Ieri dovevo andare al Palazzetto dello Sport con i piccoli per il Torneo di scacchi,  per prima cosa mi sono avventata sul computer, nella speranza di trovare la notizia  che la domenica a piedi fosse stata sospesa,  erano passate tante  automobili sotto il mio balcone, era in corso una nevicata bellissima,  ma  il blocco era rimasto.

Panico iniziale, eravamo almeno 4 famiglie della stessa classe che dovevano attraversare la città e così telefono per sapere cosa avessero  deciso.

Una prenderà il taxi, una sfiderà il divieto, io e un ‘altra famiglia optiamo per il mezzo pubblico.

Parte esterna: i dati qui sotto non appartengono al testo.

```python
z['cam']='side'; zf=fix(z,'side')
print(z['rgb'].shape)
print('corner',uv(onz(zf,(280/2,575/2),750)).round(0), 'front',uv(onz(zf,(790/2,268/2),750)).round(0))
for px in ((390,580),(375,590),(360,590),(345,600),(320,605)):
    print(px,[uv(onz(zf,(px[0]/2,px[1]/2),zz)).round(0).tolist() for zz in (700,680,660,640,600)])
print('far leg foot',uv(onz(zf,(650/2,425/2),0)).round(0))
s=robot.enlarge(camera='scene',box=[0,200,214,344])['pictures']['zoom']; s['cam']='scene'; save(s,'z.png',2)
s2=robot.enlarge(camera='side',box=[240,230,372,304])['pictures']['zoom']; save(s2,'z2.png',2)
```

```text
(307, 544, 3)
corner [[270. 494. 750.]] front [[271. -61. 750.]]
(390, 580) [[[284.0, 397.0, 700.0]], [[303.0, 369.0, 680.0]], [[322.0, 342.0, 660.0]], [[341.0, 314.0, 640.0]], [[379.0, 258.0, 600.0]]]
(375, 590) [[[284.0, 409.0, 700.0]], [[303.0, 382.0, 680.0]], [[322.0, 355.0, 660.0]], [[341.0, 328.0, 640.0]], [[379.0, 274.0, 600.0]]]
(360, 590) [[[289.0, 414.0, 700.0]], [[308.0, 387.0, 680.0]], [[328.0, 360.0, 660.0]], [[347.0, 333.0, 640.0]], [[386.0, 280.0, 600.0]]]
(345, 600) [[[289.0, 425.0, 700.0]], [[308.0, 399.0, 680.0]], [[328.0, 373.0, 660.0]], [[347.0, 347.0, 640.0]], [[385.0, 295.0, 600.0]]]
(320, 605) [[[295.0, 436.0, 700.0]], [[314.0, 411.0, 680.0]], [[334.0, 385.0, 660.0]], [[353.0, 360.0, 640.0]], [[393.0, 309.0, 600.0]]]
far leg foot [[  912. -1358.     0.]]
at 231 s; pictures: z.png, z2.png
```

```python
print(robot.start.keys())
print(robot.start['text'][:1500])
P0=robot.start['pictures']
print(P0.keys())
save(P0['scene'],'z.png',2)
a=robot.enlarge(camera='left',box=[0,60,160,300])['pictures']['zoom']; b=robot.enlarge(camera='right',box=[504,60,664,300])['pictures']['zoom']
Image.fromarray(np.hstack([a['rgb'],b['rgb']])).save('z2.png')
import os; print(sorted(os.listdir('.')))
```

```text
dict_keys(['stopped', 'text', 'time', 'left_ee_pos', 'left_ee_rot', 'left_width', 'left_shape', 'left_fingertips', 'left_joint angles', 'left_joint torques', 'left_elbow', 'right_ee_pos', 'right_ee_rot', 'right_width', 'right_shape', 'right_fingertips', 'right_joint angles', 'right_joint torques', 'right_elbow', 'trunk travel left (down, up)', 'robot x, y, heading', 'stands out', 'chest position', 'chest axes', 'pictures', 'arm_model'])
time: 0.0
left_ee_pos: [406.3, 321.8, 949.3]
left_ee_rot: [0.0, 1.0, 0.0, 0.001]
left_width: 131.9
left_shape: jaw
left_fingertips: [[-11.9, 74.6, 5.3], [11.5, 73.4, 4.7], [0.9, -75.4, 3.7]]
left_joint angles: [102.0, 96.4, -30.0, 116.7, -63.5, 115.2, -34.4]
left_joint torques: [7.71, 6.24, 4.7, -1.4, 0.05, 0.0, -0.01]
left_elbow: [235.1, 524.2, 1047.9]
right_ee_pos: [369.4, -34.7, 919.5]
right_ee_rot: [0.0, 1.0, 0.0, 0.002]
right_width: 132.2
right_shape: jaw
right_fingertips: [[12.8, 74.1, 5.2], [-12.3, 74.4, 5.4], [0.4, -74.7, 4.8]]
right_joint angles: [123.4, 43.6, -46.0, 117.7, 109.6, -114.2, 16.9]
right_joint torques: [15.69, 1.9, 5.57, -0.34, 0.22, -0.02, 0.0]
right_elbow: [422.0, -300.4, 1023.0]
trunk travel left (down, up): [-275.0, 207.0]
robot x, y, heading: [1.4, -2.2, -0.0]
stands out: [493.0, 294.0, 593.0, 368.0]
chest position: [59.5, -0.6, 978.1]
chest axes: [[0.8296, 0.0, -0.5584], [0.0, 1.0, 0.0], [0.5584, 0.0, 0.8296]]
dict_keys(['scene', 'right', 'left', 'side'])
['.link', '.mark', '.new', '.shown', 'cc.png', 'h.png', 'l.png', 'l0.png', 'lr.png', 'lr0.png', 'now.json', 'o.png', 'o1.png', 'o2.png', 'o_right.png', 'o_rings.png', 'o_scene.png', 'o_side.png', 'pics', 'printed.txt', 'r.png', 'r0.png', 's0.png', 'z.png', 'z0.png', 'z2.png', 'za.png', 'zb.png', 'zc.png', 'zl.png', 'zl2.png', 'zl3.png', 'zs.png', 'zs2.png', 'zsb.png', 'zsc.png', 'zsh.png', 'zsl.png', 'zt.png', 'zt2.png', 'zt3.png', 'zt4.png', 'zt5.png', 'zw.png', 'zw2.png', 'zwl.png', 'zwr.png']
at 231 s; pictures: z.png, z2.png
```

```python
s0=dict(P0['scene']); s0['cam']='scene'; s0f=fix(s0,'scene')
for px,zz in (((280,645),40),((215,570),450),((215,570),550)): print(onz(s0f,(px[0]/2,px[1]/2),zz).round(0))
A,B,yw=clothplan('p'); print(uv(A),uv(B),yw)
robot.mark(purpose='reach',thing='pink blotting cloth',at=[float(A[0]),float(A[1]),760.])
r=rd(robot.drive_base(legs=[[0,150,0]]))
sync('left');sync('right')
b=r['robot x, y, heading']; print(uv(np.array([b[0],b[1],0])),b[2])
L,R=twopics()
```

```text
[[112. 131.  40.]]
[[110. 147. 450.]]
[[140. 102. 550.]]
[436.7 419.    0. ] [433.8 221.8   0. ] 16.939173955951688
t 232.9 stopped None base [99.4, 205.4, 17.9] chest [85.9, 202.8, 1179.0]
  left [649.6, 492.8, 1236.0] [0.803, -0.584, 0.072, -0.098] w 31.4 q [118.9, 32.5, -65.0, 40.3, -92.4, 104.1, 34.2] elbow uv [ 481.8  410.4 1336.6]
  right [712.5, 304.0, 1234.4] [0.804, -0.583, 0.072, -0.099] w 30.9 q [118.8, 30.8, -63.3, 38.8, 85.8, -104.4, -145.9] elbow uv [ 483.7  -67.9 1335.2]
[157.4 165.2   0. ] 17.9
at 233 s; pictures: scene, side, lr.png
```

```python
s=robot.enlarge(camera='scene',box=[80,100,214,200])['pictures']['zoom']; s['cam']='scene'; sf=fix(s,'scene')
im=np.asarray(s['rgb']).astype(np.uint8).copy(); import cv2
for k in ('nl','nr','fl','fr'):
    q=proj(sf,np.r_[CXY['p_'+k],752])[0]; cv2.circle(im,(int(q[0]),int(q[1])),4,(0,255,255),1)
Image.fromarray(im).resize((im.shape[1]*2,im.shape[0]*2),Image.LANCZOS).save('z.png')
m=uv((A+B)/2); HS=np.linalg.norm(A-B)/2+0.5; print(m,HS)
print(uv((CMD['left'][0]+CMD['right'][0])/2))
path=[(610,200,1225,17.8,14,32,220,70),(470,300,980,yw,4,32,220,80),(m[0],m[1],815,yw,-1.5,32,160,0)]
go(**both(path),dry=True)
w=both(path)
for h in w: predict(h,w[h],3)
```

Per i piccoli è un grande divertimento,  anche se il 64 passerò con 25 minuti di ritardo,  ma noi siamo stati previdenti e siamo partiti con mezz’ora di anticipo.  Sul pullman una miriade di bambini chiassosi e ridanciani, con i genitori intenti a contenerne l’ esuberanza.  Il vialetto del Palazzetto dello Sport  fradicio di neve bagnata e i piccoli che si schizzavano fingendo di inciamparsi.

Al Torneo un numero di partecipanti superiore a quello previsto.

Ma allora le domeniche a “km 0″ hanno un valore aggiunto, se non altro per spingerci ad organizzarci meglio?

Se fossero calendarizzate con largo anticipo non consentirebbero a tutti di usufruirne nel modo migliore?

Così pensate spingono solo a stancanti domeniche in montagna e vendita maggiore di giornalieri?

Perchè circolavano per la maggior parte Suv? C’è forse da pensare che chi ha un parente malato lo possieda?

Organizzarla in modo così raffazzonato è solo un’istigazione all’odio verso l’iniziativa?

Ma chi usa normalmente i mezzi pubblici, va a piedi o in bicicletta non migliora la qualità dell’aria respirata da tutti?

Io mi sono risposta e  voi?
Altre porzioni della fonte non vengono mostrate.